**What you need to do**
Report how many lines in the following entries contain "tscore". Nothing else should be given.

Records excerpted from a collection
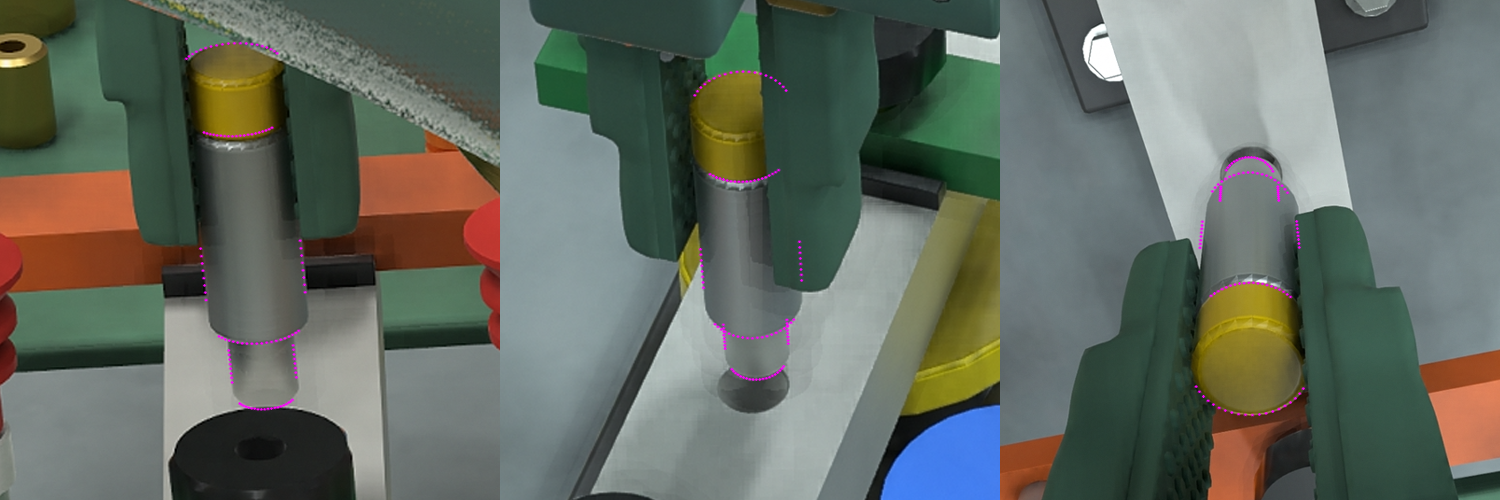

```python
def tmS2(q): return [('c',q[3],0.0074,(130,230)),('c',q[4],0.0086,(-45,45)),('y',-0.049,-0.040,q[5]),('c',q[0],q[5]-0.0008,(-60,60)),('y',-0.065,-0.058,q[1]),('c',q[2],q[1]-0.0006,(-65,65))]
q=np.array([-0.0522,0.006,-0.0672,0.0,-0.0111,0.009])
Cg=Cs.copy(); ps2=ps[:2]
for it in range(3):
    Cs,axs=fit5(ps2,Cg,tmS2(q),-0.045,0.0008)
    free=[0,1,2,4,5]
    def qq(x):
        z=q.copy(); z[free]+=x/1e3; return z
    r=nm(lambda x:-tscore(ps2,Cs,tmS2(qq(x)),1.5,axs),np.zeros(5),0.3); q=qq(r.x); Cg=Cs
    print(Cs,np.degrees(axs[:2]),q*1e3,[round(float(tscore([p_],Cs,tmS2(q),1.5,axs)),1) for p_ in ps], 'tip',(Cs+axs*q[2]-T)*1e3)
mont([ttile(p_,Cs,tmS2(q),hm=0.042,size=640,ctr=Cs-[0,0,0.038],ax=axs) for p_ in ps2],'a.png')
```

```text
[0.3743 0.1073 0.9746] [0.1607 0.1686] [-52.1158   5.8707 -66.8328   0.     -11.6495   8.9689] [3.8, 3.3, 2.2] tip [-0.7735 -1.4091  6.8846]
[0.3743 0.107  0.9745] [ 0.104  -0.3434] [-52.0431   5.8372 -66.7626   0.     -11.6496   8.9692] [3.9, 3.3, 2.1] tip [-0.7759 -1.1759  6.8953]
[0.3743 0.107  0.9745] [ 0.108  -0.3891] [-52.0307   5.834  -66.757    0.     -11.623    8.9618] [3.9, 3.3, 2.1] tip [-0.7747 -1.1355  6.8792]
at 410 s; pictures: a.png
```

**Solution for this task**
2